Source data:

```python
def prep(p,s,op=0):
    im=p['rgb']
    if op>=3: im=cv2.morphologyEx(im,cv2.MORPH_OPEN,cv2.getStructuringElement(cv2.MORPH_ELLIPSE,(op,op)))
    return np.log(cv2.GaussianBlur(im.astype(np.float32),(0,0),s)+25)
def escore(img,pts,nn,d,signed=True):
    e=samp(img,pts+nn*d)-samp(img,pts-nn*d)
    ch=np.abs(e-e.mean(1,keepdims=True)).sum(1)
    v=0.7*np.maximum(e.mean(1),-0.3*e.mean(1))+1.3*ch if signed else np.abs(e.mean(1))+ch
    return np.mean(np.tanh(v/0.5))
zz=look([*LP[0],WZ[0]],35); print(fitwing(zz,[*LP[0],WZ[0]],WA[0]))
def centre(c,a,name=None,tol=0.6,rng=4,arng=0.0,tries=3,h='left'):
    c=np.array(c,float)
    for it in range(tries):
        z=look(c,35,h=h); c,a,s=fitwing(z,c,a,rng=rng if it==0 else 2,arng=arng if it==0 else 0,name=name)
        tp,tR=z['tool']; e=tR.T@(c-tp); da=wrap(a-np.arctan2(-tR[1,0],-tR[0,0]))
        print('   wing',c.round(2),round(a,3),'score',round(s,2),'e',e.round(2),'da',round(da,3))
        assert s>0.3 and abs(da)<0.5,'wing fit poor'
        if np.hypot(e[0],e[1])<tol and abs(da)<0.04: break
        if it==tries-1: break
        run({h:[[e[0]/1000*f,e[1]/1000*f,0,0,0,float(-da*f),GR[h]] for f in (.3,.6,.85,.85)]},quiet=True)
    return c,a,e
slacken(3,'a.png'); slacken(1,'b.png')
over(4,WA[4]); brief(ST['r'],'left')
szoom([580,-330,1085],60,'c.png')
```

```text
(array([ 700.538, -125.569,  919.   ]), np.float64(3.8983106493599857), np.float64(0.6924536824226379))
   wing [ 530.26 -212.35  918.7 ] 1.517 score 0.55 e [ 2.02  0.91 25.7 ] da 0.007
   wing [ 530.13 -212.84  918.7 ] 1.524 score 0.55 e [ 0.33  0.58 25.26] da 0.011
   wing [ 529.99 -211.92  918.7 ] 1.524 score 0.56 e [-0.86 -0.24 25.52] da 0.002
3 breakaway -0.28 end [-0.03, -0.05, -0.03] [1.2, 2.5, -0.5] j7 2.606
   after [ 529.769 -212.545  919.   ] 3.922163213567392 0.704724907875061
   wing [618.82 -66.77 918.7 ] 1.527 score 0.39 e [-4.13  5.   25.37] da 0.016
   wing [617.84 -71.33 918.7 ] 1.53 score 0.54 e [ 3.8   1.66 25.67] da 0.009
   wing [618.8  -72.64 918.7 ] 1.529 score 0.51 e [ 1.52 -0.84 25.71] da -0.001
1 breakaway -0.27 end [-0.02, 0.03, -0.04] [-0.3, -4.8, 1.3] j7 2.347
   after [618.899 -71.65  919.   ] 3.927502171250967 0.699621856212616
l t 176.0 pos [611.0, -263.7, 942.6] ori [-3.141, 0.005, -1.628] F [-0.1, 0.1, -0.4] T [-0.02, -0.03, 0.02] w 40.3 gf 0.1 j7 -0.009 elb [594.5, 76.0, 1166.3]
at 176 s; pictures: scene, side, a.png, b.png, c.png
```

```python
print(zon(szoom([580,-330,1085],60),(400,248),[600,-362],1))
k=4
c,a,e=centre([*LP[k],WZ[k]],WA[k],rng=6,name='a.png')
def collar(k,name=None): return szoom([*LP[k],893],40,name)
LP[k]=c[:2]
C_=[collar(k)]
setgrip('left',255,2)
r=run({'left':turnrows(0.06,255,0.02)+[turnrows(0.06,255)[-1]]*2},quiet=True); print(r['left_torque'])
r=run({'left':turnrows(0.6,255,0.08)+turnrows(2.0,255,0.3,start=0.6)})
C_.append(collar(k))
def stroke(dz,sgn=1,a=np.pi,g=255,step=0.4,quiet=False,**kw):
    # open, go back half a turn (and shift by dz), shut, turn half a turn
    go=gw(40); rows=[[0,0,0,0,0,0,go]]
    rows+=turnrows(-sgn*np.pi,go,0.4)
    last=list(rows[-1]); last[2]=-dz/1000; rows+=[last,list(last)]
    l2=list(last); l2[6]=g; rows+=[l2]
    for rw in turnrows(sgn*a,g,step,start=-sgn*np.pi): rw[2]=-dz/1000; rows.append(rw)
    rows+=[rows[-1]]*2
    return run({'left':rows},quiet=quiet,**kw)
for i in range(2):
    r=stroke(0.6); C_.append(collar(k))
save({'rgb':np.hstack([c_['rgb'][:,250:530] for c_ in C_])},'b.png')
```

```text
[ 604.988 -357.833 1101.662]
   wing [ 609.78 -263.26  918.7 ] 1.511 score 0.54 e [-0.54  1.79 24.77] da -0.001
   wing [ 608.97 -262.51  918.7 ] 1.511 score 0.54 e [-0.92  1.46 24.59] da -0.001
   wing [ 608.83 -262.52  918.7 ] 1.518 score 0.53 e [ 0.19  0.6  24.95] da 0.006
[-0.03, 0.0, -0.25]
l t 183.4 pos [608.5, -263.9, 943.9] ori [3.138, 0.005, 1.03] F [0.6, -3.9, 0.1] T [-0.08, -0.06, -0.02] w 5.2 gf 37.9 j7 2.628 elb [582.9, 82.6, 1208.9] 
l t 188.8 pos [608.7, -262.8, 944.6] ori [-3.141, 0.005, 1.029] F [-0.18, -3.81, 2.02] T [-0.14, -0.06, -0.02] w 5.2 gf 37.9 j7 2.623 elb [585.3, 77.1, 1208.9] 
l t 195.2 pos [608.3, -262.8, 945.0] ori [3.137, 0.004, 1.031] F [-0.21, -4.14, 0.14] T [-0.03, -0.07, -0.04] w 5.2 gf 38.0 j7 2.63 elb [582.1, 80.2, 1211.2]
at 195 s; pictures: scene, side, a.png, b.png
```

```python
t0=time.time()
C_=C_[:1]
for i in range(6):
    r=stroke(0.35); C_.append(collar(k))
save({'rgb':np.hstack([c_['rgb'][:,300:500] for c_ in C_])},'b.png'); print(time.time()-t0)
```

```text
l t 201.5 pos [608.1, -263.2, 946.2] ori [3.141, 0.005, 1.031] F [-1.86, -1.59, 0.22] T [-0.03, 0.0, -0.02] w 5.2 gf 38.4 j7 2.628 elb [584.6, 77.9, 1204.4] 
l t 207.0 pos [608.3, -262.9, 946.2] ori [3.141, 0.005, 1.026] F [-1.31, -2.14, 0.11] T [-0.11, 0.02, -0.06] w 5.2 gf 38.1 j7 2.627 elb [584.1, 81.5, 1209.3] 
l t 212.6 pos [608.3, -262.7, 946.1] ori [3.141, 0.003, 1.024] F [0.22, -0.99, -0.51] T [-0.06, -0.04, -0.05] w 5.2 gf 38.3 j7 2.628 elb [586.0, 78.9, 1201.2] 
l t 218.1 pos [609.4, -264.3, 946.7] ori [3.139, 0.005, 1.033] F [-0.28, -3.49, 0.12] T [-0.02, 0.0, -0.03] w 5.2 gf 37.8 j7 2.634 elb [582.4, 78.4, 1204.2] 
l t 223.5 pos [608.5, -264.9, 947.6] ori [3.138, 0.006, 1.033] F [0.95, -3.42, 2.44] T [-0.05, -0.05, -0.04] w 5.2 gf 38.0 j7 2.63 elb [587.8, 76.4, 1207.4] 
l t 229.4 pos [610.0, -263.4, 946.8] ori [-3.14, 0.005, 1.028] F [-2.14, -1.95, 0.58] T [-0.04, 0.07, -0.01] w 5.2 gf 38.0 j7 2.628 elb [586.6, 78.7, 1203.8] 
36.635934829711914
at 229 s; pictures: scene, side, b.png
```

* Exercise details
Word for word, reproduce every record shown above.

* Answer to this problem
```python
def prep(p,s,op=0):
    im=p['rgb']
    if op>=3: im=cv2.morphologyEx(im,cv2.MORPH_OPEN,cv2.getStructuringElement(cv2.MORPH_ELLIPSE,(op,op)))
    return np.log(cv2.GaussianBlur(im.astype(np.float32),(0,0),s)+25)
def escore(img,pts,nn,d,signed=True):
    e=samp(img,pts+nn*d)-samp(img,pts-nn*d)
    ch=np.abs(e-e.mean(1,keepdims=True)).sum(1)
    v=0.7*np.maximum(e.mean(1),-0.3*e.mean(1))+1.3*ch if signed else np.abs(e.mean(1))+ch
    return np.mean(np.tanh(v/0.5))
zz=look([*LP[0],WZ[0]],35); print(fitwing(zz,[*LP[0],WZ[0]],WA[0]))
def centre(c,a,name=None,tol=0.6,rng=4,arng=0.0,tries=3,h='left'):
    c=np.array(c,float)
    for it in range(tries):
        z=look(c,35,h=h); c,a,s=fitwing(z,c,a,rng=rng if it==0 else 2,arng=arng if it==0 else 0,name=name)
        tp,tR=z['tool']; e=tR.T@(c-tp); da=wrap(a-np.arctan2(-tR[1,0],-tR[0,0]))
        print('   wing',c.round(2),round(a,3),'score',round(s,2),'e',e.round(2),'da',round(da,3))
        assert s>0.3 and abs(da)<0.5,'wing fit poor'
        if np.hypot(e[0],e[1])<tol and abs(da)<0.04: break
        if it==tries-1: break
        run({h:[[e[0]/1000*f,e[1]/1000*f,0,0,0,float(-da*f),GR[h]] for f in (.3,.6,.85,.85)]},quiet=True)
    return c,a,e
slacken(3,'a.png'); slacken(1,'b.png')
over(4,WA[4]); brief(ST['r'],'left')
szoom([580,-330,1085],60,'c.png')
```

```text
(array([ 700.538, -125.569,  919.   ]), np.float64(3.8983106493599857), np.float64(0.6924536824226379))
   wing [ 530.26 -212.35  918.7 ] 1.517 score 0.55 e [ 2.02  0.91 25.7 ] da 0.007
   wing [ 530.13 -212.84  918.7 ] 1.524 score 0.55 e [ 0.33  0.58 25.26] da 0.011
   wing [ 529.99 -211.92  918.7 ] 1.524 score 0.56 e [-0.86 -0.24 25.52] da 0.002
3 breakaway -0.28 end [-0.03, -0.05, -0.03] [1.2, 2.5, -0.5] j7 2.606
   after [ 529.769 -212.545  919.   ] 3.922163213567392 0.704724907875061
   wing [618.82 -66.77 918.7 ] 1.527 score 0.39 e [-4.13  5.   25.37] da 0.016
   wing [617.84 -71.33 918.7 ] 1.53 score 0.54 e [ 3.8   1.66 25.67] da 0.009
   wing [618.8  -72.64 918.7 ] 1.529 score 0.51 e [ 1.52 -0.84 25.71] da -0.001
1 breakaway -0.27 end [-0.02, 0.03, -0.04] [-0.3, -4.8, 1.3] j7 2.347
   after [618.899 -71.65  919.   ] 3.927502171250967 0.699621856212616
l t 176.0 pos [611.0, -263.7, 942.6] ori [-3.141, 0.005, -1.628] F [-0.1, 0.1, -0.4] T [-0.02, -0.03, 0.02] w 40.3 gf 0.1 j7 -0.009 elb [594.5, 76.0, 1166.3]
at 176 s; pictures: scene, side, a.png, b.png, c.png
```

```python
print(zon(szoom([580,-330,1085],60),(400,248),[600,-362],1))
k=4
c,a,e=centre([*LP[k],WZ[k]],WA[k],rng=6,name='a.png')
def collar(k,name=None): return szoom([*LP[k],893],40,name)
LP[k]=c[:2]
C_=[collar(k)]
setgrip('left',255,2)
r=run({'left':turnrows(0.06,255,0.02)+[turnrows(0.06,255)[-1]]*2},quiet=True); print(r['left_torque'])
r=run({'left':turnrows(0.6,255,0.08)+turnrows(2.0,255,0.3,start=0.6)})
C_.append(collar(k))
def stroke(dz,sgn=1,a=np.pi,g=255,step=0.4,quiet=False,**kw):
    # open, go back half a turn (and shift by dz), shut, turn half a turn
    go=gw(40); rows=[[0,0,0,0,0,0,go]]
    rows+=turnrows(-sgn*np.pi,go,0.4)
    last=list(rows[-1]); last[2]=-dz/1000; rows+=[last,list(last)]
    l2=list(last); l2[6]=g; rows+=[l2]
    for rw in turnrows(sgn*a,g,step,start=-sgn*np.pi): rw[2]=-dz/1000; rows.append(rw)
    rows+=[rows[-1]]*2
    return run({'left':rows},quiet=quiet,**kw)
for i in range(2):
    r=stroke(0.6); C_.append(collar(k))
save({'rgb':np.hstack([c_['rgb'][:,250:530] for c_ in C_])},'b.png')
```

```text
[ 604.988 -357.833 1101.662]
   wing [ 609.78 -263.26  918.7 ] 1.511 score 0.54 e [-0.54  1.79 24.77] da -0.001
   wing [ 608.97 -262.51  918.7 ] 1.511 score 0.54 e [-0.92  1.46 24.59] da -0.001
   wing [ 608.83 -262.52  918.7 ] 1.518 score 0.53 e [ 0.19  0.6  24.95] da 0.006
[-0.03, 0.0, -0.25]
l t 183.4 pos [608.5, -263.9, 943.9] ori [3.138, 0.005, 1.03] F [0.6, -3.9, 0.1] T [-0.08, -0.06, -0.02] w 5.2 gf 37.9 j7 2.628 elb [582.9, 82.6, 1208.9] 
l t 188.8 pos [608.7, -262.8, 944.6] ori [-3.141, 0.005, 1.029] F [-0.18, -3.81, 2.02] T [-0.14, -0.06, -0.02] w 5.2 gf 37.9 j7 2.623 elb [585.3, 77.1, 1208.9] 
l t 195.2 pos [608.3, -262.8, 945.0] ori [3.137, 0.004, 1.031] F [-0.21, -4.14, 0.14] T [-0.03, -0.07, -0.04] w 5.2 gf 38.0 j7 2.63 elb [582.1, 80.2, 1211.2]
at 195 s; pictures: scene, side, a.png, b.png
```

```python
t0=time.time()
C_=C_[:1]
for i in range(6):
    r=stroke(0.35); C_.append(collar(k))
save({'rgb':np.hstack([c_['rgb'][:,300:500] for c_ in C_])},'b.png'); print(time.time()-t0)
```

```text
l t 201.5 pos [608.1, -263.2, 946.2] ori [3.141, 0.005, 1.031] F [-1.86, -1.59, 0.22] T [-0.03, 0.0, -0.02] w 5.2 gf 38.4 j7 2.628 elb [584.6, 77.9, 1204.4] 
l t 207.0 pos [608.3, -262.9, 946.2] ori [3.141, 0.005, 1.026] F [-1.31, -2.14, 0.11] T [-0.11, 0.02, -0.06] w 5.2 gf 38.1 j7 2.627 elb [584.1, 81.5, 1209.3] 
l t 212.6 pos [608.3, -262.7, 946.1] ori [3.141, 0.003, 1.024] F [0.22, -0.99, -0.51] T [-0.06, -0.04, -0.05] w 5.2 gf 38.3 j7 2.628 elb [586.0, 78.9, 1201.2] 
l t 218.1 pos [609.4, -264.3, 946.7] ori [3.139, 0.005, 1.033] F [-0.28, -3.49, 0.12] T [-0.02, 0.0, -0.03] w 5.2 gf 37.8 j7 2.634 elb [582.4, 78.4, 1204.2] 
l t 223.5 pos [608.5, -264.9, 947.6] ori [3.138, 0.006, 1.033] F [0.95, -3.42, 2.44] T [-0.05, -0.05, -0.04] w 5.2 gf 38.0 j7 2.63 elb [587.8, 76.4, 1207.4] 
l t 229.4 pos [610.0, -263.4, 946.8] ori [-3.14, 0.005, 1.028] F [-2.14, -1.95, 0.58] T [-0.04, 0.07, -0.01] w 5.2 gf 38.0 j7 2.628 elb [586.6, 78.7, 1203.8] 
36.635934829711914
at 229 s; pictures: scene, side, b.png
```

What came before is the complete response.